Unlike areas of the West Bank, the soldiers in Gaza are unseen. They remain cocooned deep within lookout towers behind ever extending military fortifications, including sandbags, electric fences, pill boxes and tanks. One can barely make out a megaphone, a tip of a machine gun, and occasionally, when all else fails to catch the attention of the hundreds of cars awaiting orders to move forward or back away, a distant wave of a hand.
It is the latest in a series of preliminary steps being taken prior to the Israeli disengagement from Gaza this July, all in an effort to restructure the occupation - to remove all its visible markers, giving the impression to the untrained eye that there is no occupation at all.
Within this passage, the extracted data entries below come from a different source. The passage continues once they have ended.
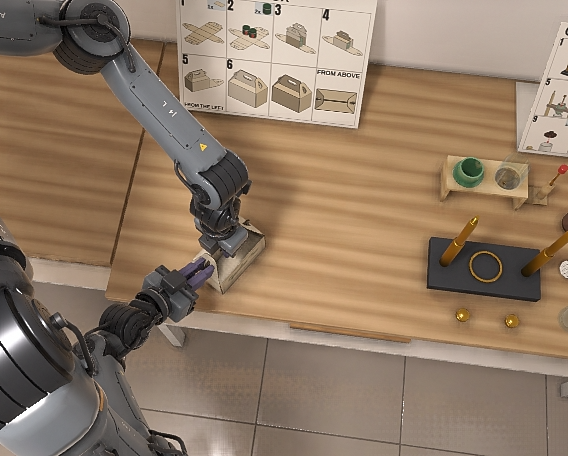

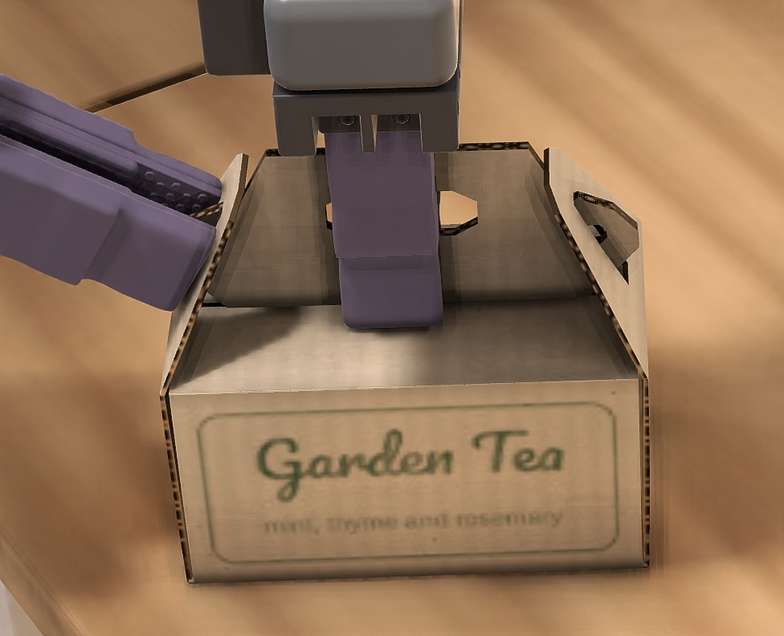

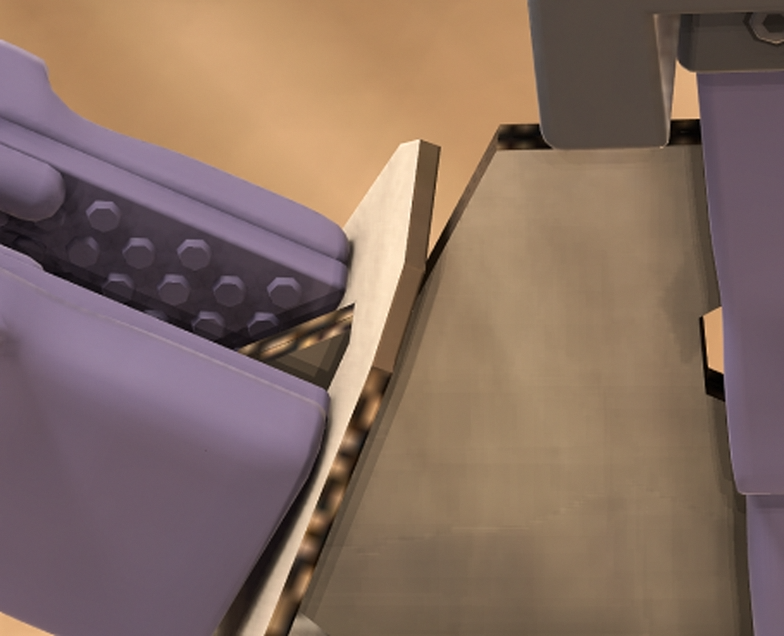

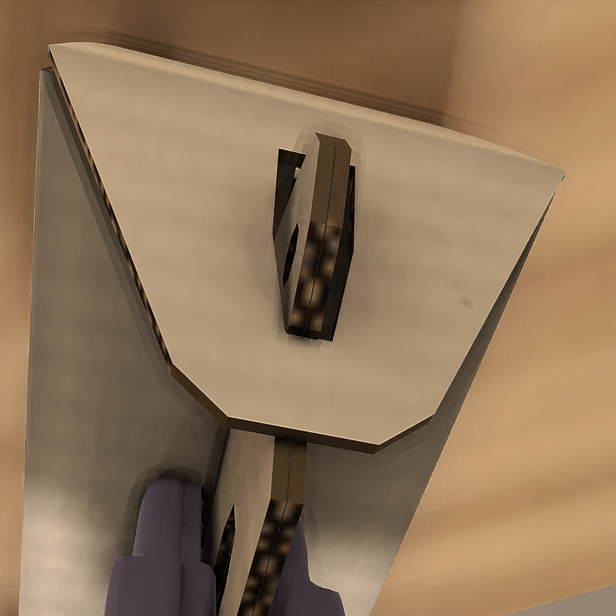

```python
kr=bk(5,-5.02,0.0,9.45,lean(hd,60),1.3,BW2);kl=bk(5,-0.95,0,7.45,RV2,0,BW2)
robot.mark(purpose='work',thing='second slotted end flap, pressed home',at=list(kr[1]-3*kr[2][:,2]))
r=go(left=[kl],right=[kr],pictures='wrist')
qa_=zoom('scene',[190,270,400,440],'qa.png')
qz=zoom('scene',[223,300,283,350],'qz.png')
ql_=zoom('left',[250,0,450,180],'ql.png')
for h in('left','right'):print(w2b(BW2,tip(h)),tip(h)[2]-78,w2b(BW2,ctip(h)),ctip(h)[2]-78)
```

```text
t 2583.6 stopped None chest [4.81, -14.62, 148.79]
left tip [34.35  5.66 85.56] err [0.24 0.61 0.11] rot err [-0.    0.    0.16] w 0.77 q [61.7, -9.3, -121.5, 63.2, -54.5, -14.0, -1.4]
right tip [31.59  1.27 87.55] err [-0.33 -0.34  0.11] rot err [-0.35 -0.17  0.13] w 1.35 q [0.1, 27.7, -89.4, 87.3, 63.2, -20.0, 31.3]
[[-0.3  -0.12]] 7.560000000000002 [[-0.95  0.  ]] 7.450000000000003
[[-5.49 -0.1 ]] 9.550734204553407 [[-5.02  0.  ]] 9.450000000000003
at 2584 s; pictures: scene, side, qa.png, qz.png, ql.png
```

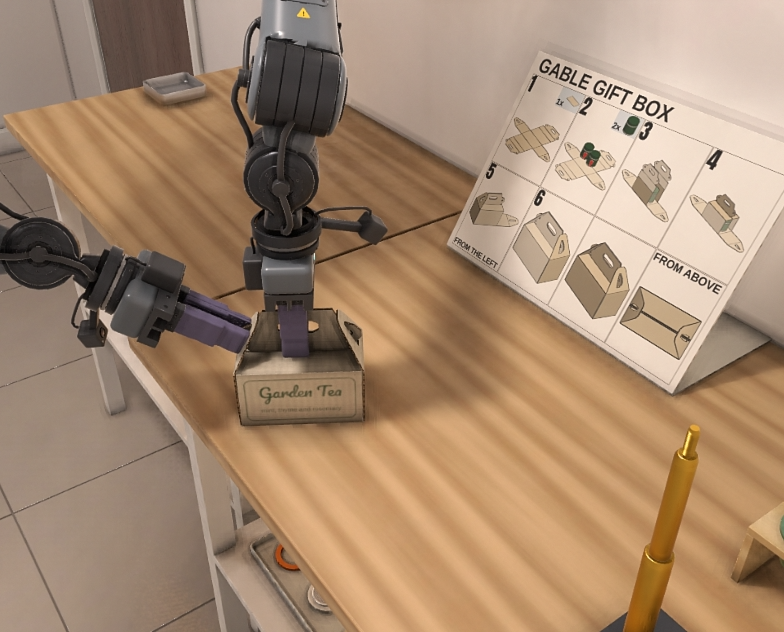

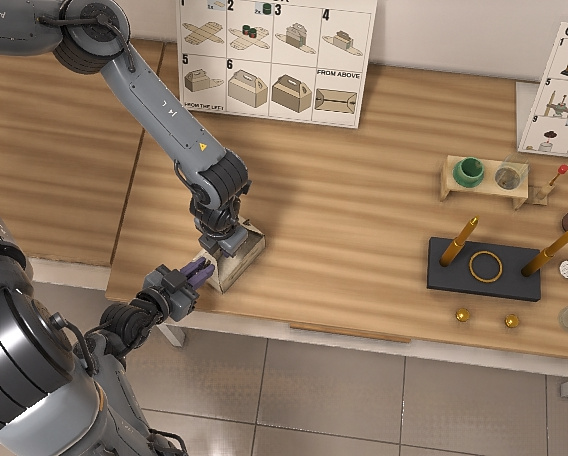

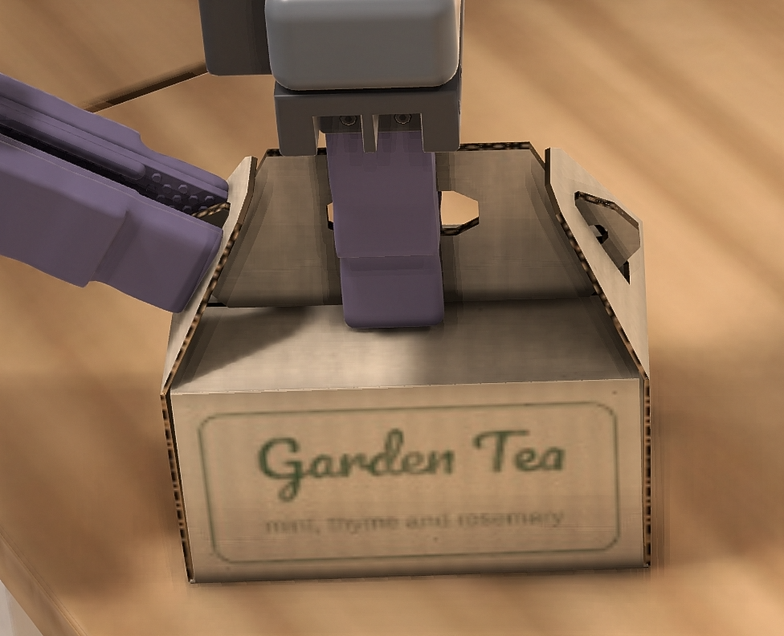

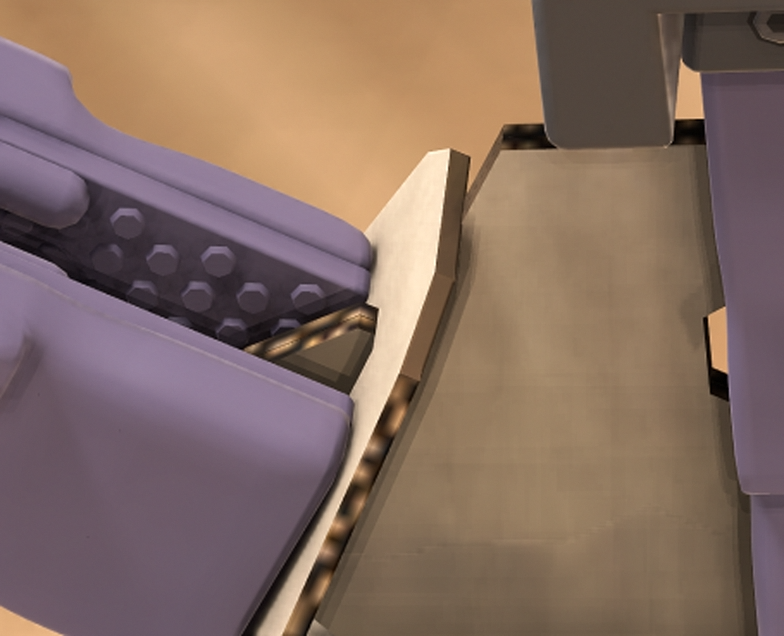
It is stark and eerie. Living in Gaza has become somewhat like being trapped inside a snow globe, except there is no colourful confetti to cloud the stark reality of occupation.
The first of the checkpoints is Abu Huli, in whose name hundreds of acres of Palestinian land have been levelled and confiscated. The voice that bellows from the massive pillbox controlling the lives of millions who attempt to cross though every day sounds rude, condescending and merciless.
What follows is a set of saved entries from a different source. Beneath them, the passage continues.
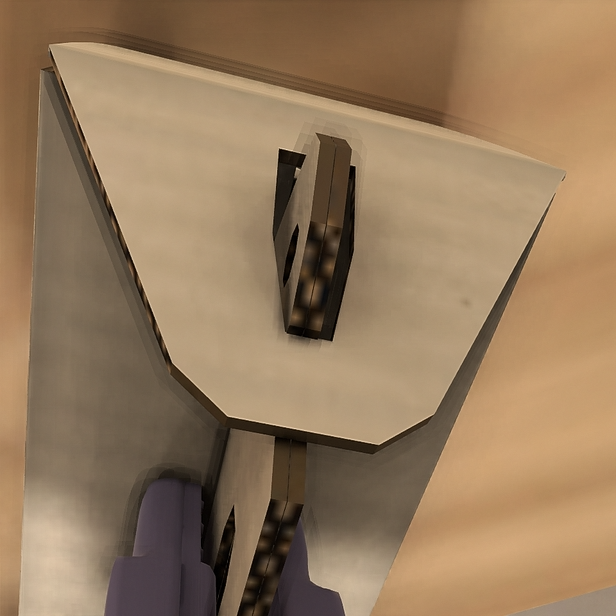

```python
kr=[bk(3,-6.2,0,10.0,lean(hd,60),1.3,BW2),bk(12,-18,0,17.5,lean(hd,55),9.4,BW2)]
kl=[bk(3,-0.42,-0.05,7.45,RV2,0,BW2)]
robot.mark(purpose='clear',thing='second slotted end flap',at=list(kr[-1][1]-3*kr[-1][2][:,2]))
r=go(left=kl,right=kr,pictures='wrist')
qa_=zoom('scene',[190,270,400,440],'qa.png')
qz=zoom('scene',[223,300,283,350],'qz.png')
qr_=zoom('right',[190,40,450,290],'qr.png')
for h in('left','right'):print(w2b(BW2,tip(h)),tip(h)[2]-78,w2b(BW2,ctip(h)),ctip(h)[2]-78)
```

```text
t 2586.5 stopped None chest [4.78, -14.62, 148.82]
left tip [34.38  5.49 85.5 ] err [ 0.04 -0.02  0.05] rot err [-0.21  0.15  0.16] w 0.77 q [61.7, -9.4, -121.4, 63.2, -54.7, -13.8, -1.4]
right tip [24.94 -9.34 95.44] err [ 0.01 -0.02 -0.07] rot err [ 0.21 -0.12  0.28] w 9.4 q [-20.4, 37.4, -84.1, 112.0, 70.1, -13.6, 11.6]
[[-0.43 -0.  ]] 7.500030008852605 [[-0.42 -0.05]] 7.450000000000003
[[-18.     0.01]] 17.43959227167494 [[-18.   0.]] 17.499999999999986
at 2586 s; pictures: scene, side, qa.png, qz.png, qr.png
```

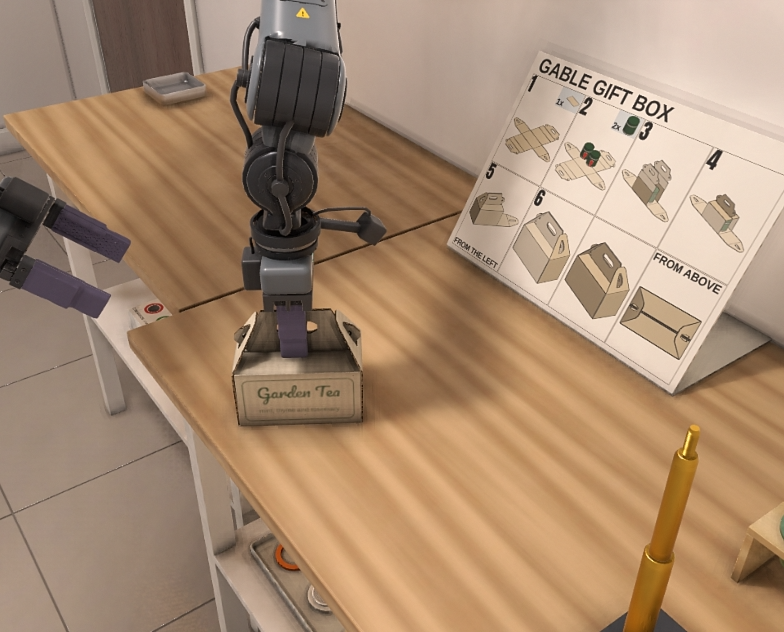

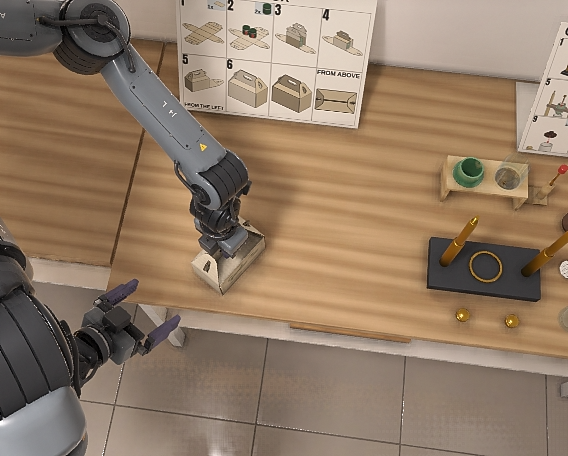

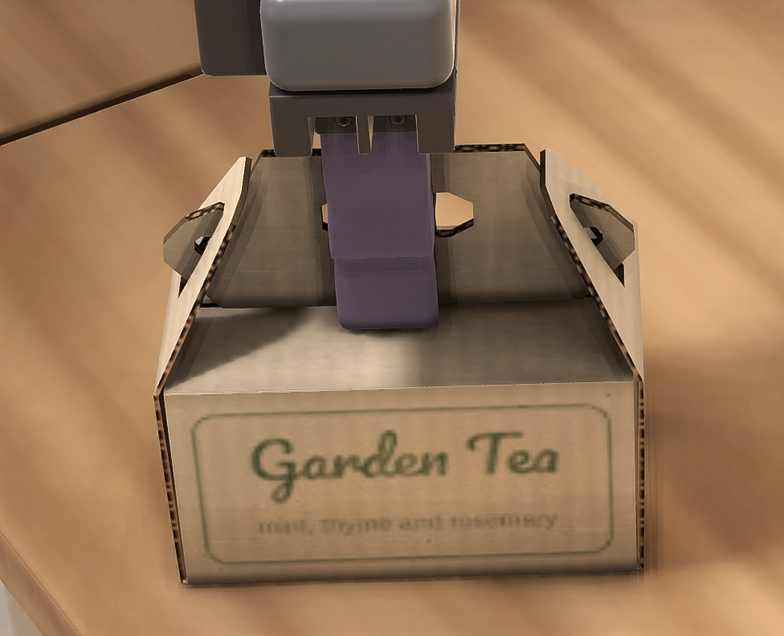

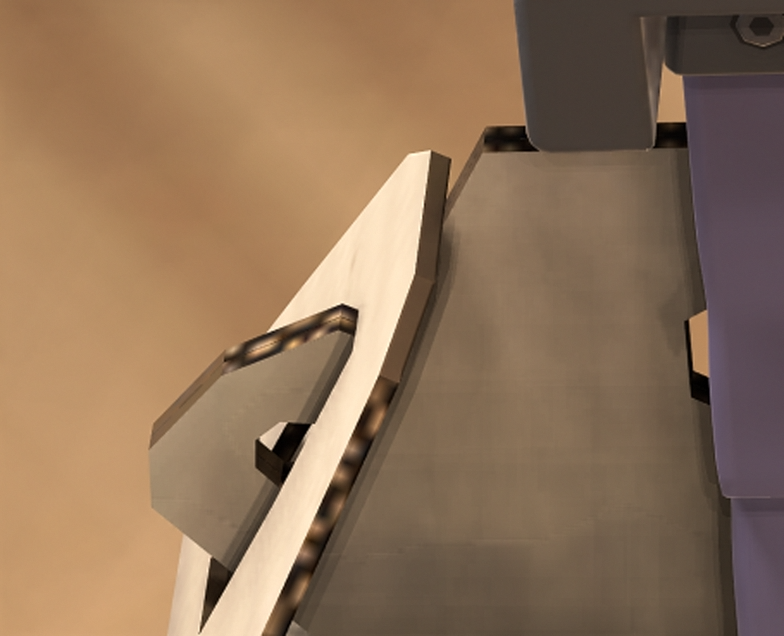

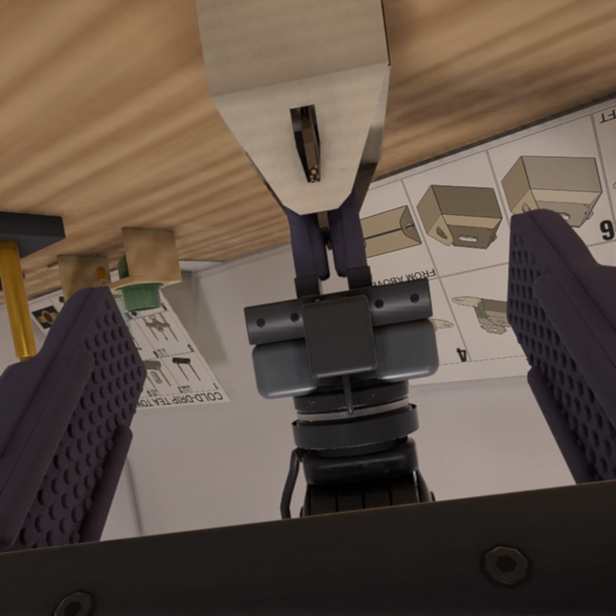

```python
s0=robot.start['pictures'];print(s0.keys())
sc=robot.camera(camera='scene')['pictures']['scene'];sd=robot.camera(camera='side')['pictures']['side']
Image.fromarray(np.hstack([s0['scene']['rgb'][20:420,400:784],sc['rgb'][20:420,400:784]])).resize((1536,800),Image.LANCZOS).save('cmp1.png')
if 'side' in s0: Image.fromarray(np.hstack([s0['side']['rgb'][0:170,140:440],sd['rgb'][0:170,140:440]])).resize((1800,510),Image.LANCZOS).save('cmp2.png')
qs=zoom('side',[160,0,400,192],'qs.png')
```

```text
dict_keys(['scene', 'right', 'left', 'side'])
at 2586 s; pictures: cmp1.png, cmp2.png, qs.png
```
The occupation army does not discriminate between civilian commuters, ambulances, supply lorries, or UN vehicles. All are unable to pass when the soldier so orders. As one Israeli army reservist explained, on the condition of anonymity, it is a power rush.
In a cacophonous mélange of broken Arabic and Hebrew that only Israel soldiers seem to have mastered, the one stationed at Abu Huli bellows out orders to particular cars to move back or turn around. Failure to obey, assuming the orders were even understood clearly, can be deadly.
After Abu Huli, a Palestinian residing in Gaza City or in the north of Gaza has then to face the Netzarim checkpoint.
Until now, this has been a mobile checkpoint. On certain days, and at certain hours, Israeli bulldozers will, unannounced, move towering mounds of sand to block the coastal road - and the only road - dividing the north of the Gaza Strip from the south, literally crippling traffic, and shooting at any pedestrians that attempt to cross over, a practice that has proven fatal on numerous occasions according to the Palestinian Center for Human Rights.
Now, a permanent structure like that at Abu Huli is being constructed, confiscating yet more Palestinian land, and further cementing Israel’s control over Palestinian life.
Never mind the much lauded disengagement plan; or the post-Yasir Arafat period of calm and imminent peace that self-proclaimed experts insist are upon us. Israeli Prime Minister Ariel Sharon’s planned disengagement from Gaza is unlikely to bring relief to the 1.4 million residents here.
According to the plan, Israel will retain the right to re-enter the Gaza Strip at any time, and will maintain control of Gaza’s borders, air, and sea space. It is a plan that Palestinian officials have said will create “the biggest detention camp in the world.”
According to Mustafa al-Barghuthi, president of the Union of Palestinian Medical Relief Committees (UPMRC) and former presidential hopeful: [It is not about withdrawal, it is about redeployment; it is about reinstating and restructuring the occupation in the form similar to the apartheid system. Gaza will effectively become one huge prison.”
Time and again, Israeli forces provide a blanket explanation for the closures and the checkpoints: security. As their latest attempt to win over the Palestinian mind - a propaganda publication entitled The Truth distributed to weary travellers at the end of their Rafah journey states, it is security-related, and it is your fault.
“We are an extremely humanitarian army which only has your best interests at hand,” read the latest issue of the newsletter. “The truth? We know what the truth is,” one traveller retorted upon being handed a copy of the propaganda publication at the end of his Rafah journey this month. “As long as they control the borders, there can be no peace.”